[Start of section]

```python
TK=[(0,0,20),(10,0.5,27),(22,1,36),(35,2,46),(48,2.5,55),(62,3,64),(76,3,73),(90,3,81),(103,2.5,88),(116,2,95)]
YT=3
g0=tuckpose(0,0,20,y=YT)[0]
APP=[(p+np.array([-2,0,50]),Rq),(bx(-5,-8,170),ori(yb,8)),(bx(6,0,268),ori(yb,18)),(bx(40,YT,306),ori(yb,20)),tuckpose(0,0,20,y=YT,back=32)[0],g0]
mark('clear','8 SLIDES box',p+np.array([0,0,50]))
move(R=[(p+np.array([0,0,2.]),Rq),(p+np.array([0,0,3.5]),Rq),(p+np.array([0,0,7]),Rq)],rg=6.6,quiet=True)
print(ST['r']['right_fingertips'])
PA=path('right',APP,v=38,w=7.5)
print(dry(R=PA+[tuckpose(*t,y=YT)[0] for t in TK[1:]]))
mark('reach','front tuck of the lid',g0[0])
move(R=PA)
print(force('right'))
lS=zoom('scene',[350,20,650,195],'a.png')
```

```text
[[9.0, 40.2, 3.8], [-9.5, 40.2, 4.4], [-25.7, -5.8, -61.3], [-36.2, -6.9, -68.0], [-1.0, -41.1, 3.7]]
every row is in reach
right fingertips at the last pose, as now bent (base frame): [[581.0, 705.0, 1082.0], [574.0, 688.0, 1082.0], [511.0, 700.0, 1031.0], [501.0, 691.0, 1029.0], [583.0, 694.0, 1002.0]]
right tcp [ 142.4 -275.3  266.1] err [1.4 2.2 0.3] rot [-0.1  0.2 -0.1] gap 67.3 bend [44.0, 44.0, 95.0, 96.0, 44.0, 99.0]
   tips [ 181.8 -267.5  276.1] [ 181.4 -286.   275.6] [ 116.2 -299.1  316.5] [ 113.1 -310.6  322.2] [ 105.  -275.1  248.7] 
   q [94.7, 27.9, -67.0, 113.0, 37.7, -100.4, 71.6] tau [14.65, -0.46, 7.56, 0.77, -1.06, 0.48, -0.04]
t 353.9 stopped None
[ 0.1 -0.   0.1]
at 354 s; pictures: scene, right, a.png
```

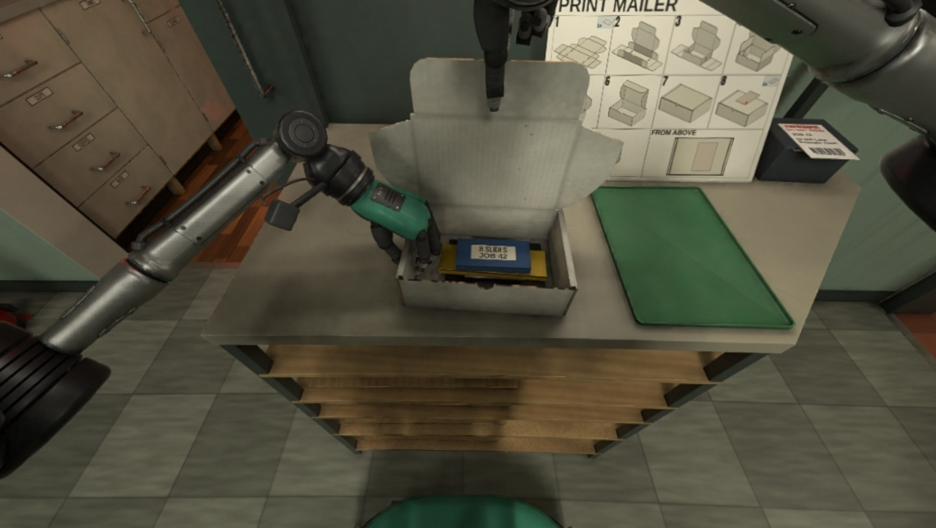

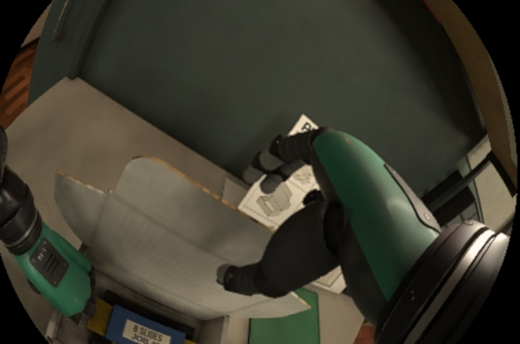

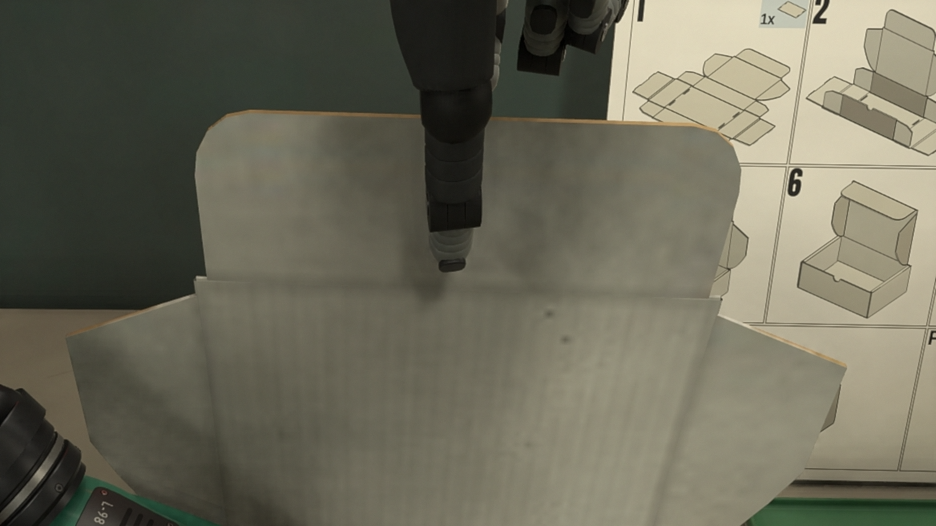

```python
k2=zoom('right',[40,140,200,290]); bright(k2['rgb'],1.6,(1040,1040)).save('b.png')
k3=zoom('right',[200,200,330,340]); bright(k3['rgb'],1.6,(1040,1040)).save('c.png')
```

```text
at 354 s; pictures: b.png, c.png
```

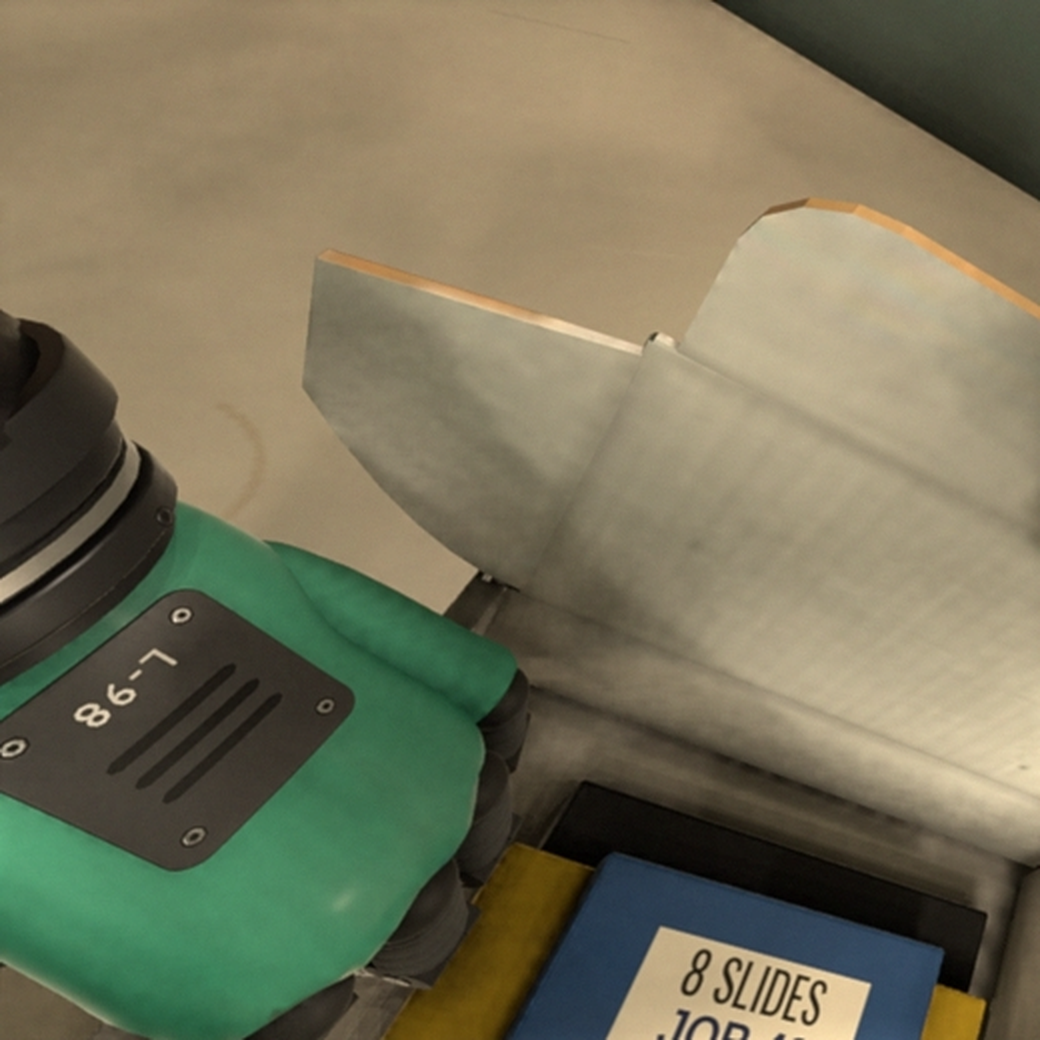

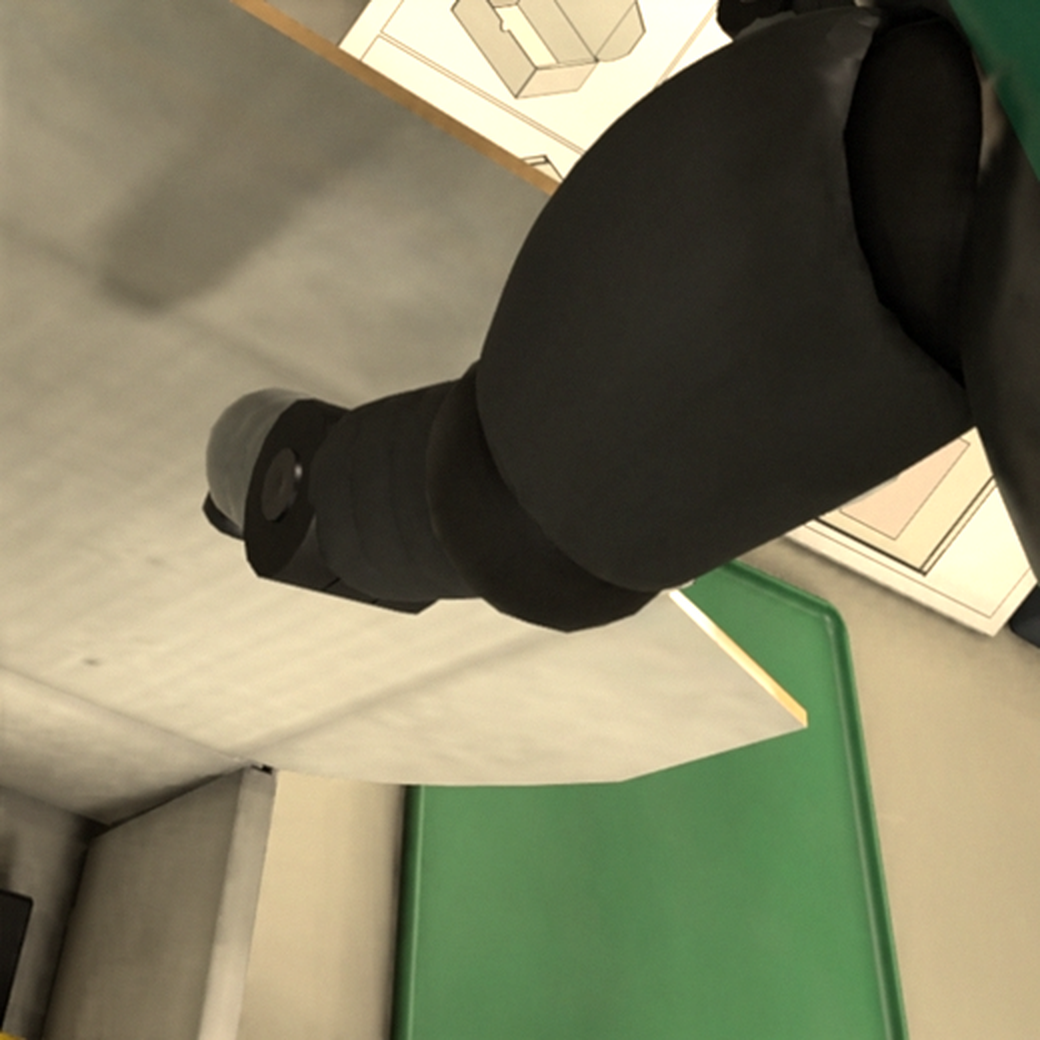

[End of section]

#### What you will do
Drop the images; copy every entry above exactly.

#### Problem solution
```python
TK=[(0,0,20),(10,0.5,27),(22,1,36),(35,2,46),(48,2.5,55),(62,3,64),(76,3,73),(90,3,81),(103,2.5,88),(116,2,95)]
YT=3
g0=tuckpose(0,0,20,y=YT)[0]
APP=[(p+np.array([-2,0,50]),Rq),(bx(-5,-8,170),ori(yb,8)),(bx(6,0,268),ori(yb,18)),(bx(40,YT,306),ori(yb,20)),tuckpose(0,0,20,y=YT,back=32)[0],g0]
mark('clear','8 SLIDES box',p+np.array([0,0,50]))
move(R=[(p+np.array([0,0,2.]),Rq),(p+np.array([0,0,3.5]),Rq),(p+np.array([0,0,7]),Rq)],rg=6.6,quiet=True)
print(ST['r']['right_fingertips'])
PA=path('right',APP,v=38,w=7.5)
print(dry(R=PA+[tuckpose(*t,y=YT)[0] for t in TK[1:]]))
mark('reach','front tuck of the lid',g0[0])
move(R=PA)
print(force('right'))
lS=zoom('scene',[350,20,650,195],'a.png')
```

```text
[[9.0, 40.2, 3.8], [-9.5, 40.2, 4.4], [-25.7, -5.8, -61.3], [-36.2, -6.9, -68.0], [-1.0, -41.1, 3.7]]
every row is in reach
right fingertips at the last pose, as now bent (base frame): [[581.0, 705.0, 1082.0], [574.0, 688.0, 1082.0], [511.0, 700.0, 1031.0], [501.0, 691.0, 1029.0], [583.0, 694.0, 1002.0]]
right tcp [ 142.4 -275.3  266.1] err [1.4 2.2 0.3] rot [-0.1  0.2 -0.1] gap 67.3 bend [44.0, 44.0, 95.0, 96.0, 44.0, 99.0]
   tips [ 181.8 -267.5  276.1] [ 181.4 -286.   275.6] [ 116.2 -299.1  316.5] [ 113.1 -310.6  322.2] [ 105.  -275.1  248.7] 
   q [94.7, 27.9, -67.0, 113.0, 37.7, -100.4, 71.6] tau [14.65, -0.46, 7.56, 0.77, -1.06, 0.48, -0.04]
t 353.9 stopped None
[ 0.1 -0.   0.1]
at 354 s; pictures: scene, right, a.png
```




```python
k2=zoom('right',[40,140,200,290]); bright(k2['rgb'],1.6,(1040,1040)).save('b.png')
k3=zoom('right',[200,200,330,340]); bright(k3['rgb'],1.6,(1040,1040)).save('c.png')
```

```text
at 354 s; pictures: b.png, c.png
```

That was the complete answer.